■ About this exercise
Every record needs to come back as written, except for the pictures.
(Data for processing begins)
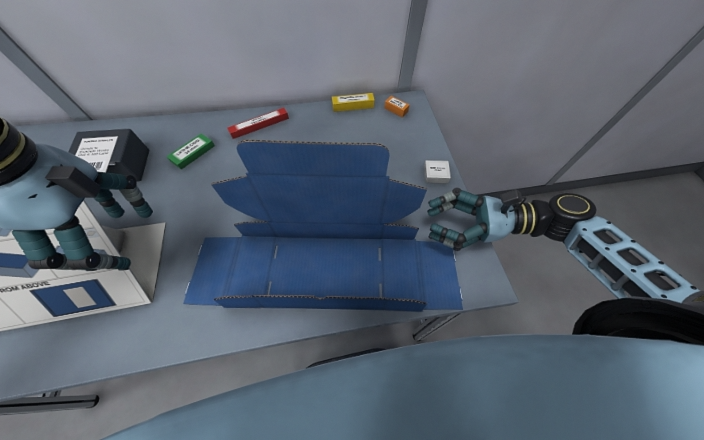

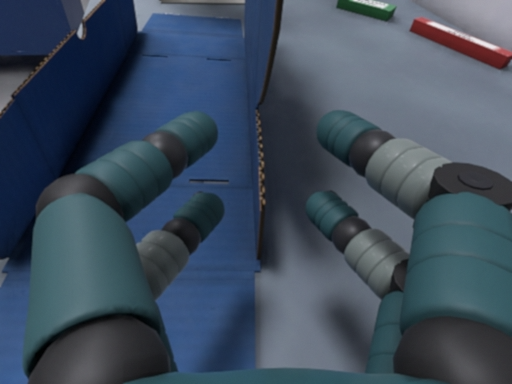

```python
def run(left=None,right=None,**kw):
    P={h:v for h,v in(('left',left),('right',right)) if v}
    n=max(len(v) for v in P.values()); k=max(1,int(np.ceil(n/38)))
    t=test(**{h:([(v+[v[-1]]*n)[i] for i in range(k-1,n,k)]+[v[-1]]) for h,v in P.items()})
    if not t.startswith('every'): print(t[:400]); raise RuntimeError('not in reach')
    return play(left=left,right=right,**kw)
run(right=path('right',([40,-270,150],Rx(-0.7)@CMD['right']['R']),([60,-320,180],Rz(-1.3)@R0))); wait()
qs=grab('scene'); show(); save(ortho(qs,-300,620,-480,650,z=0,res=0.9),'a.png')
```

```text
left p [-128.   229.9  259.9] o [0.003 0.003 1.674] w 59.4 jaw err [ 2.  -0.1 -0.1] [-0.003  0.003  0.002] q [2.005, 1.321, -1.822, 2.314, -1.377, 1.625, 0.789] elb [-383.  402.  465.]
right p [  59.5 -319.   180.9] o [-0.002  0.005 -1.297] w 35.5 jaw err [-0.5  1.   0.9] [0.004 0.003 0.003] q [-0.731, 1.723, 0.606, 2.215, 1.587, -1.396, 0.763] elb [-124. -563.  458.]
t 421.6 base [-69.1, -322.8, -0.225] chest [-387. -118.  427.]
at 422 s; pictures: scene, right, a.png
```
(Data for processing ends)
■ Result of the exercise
```python
def run(left=None,right=None,**kw):
    P={h:v for h,v in(('left',left),('right',right)) if v}
    n=max(len(v) for v in P.values()); k=max(1,int(np.ceil(n/38)))
    t=test(**{h:([(v+[v[-1]]*n)[i] for i in range(k-1,n,k)]+[v[-1]]) for h,v in P.items()})
    if not t.startswith('every'): print(t[:400]); raise RuntimeError('not in reach')
    return play(left=left,right=right,**kw)
run(right=path('right',([40,-270,150],Rx(-0.7)@CMD['right']['R']),([60,-320,180],Rz(-1.3)@R0))); wait()
qs=grab('scene'); show(); save(ortho(qs,-300,620,-480,650,z=0,res=0.9),'a.png')
```

```text
left p [-128.   229.9  259.9] o [0.003 0.003 1.674] w 59.4 jaw err [ 2.  -0.1 -0.1] [-0.003  0.003  0.002] q [2.005, 1.321, -1.822, 2.314, -1.377, 1.625, 0.789] elb [-383.  402.  465.]
right p [  59.5 -319.   180.9] o [-0.002  0.005 -1.297] w 35.5 jaw err [-0.5  1.   0.9] [0.004 0.003 0.003] q [-0.731, 1.723, 0.606, 2.215, 1.587, -1.396, 0.763] elb [-124. -563.  458.]
t 421.6 base [-69.1, -322.8, -0.225] chest [-387. -118.  427.]
at 422 s; pictures: scene, right, a.png
```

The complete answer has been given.